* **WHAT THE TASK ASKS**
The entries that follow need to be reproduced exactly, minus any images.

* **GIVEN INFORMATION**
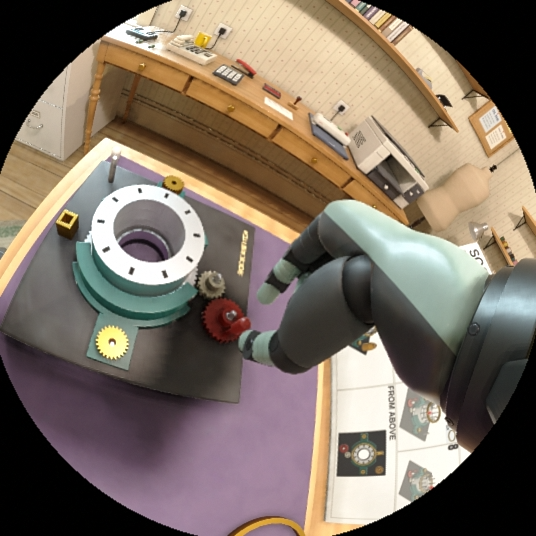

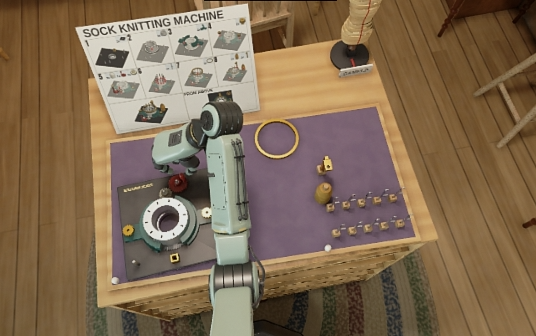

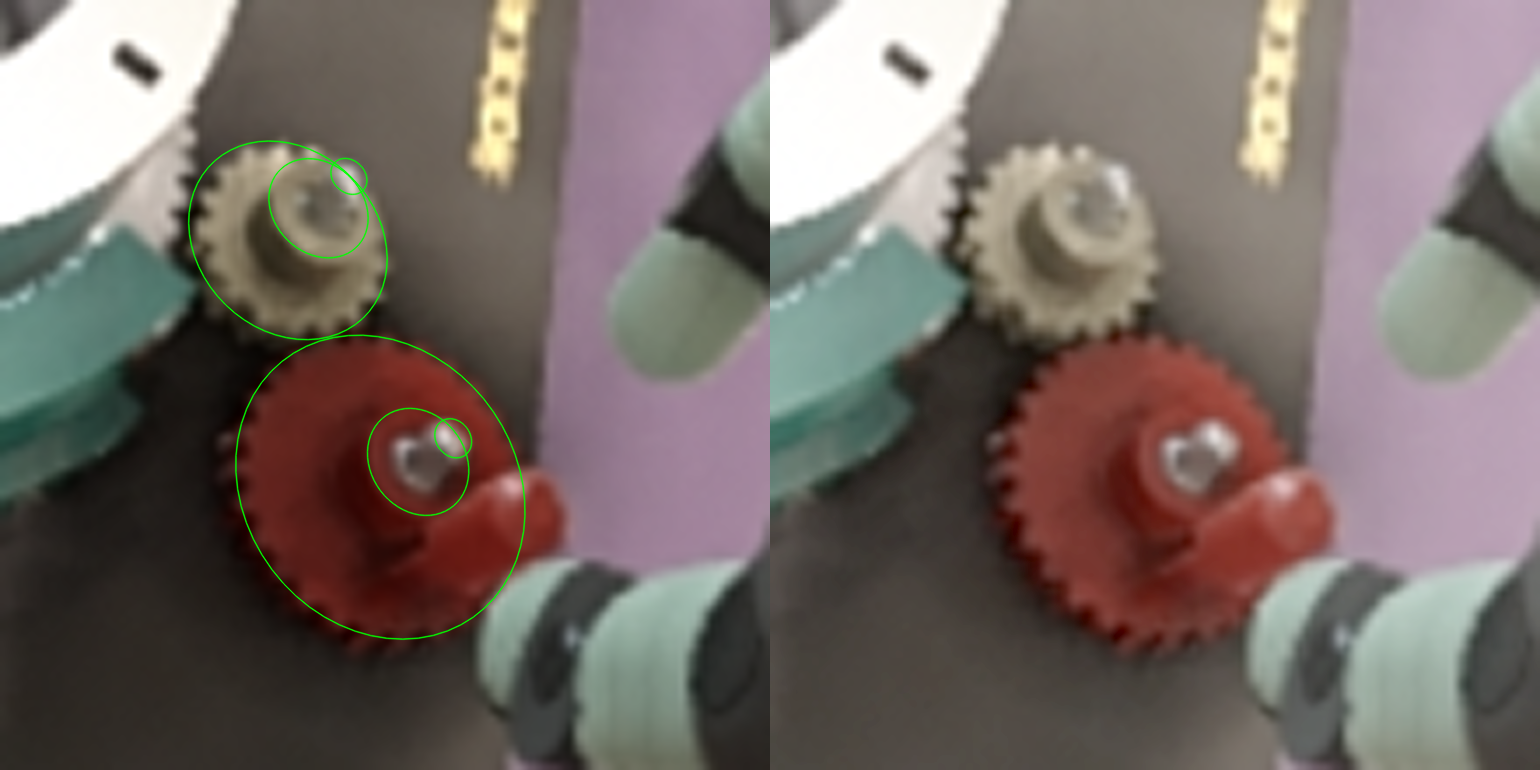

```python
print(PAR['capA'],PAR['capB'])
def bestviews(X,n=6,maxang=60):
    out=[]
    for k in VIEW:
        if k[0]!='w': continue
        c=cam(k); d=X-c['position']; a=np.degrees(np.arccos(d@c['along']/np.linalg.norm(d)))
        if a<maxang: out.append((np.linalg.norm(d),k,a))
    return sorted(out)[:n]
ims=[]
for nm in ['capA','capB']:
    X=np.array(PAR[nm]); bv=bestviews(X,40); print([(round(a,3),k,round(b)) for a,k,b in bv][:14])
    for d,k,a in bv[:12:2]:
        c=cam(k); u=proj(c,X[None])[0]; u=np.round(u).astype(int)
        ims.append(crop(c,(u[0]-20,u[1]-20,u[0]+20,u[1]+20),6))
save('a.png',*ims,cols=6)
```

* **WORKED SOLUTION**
```python
print(PAR['capA'],PAR['capB'])
def bestviews(X,n=6,maxang=60):
    out=[]
    for k in VIEW:
        if k[0]!='w': continue
        c=cam(k); d=X-c['position']; a=np.degrees(np.arccos(d@c['along']/np.linalg.norm(d)))
        if a<maxang: out.append((np.linalg.norm(d),k,a))
    return sorted(out)[:n]
ims=[]
for nm in ['capA','capB']:
    X=np.array(PAR[nm]); bv=bestviews(X,40); print([(round(a,3),k,round(b)) for a,k,b in bv][:14])
    for d,k,a in bv[:12:2]:
        c=cam(k); u=proj(c,X[None])[0]; u=np.round(u).astype(int)
        ims.append(crop(c,(u[0]-20,u[1]-20,u[0]+20,u[1]+20),6))
save('a.png',*ims,cols=6)
```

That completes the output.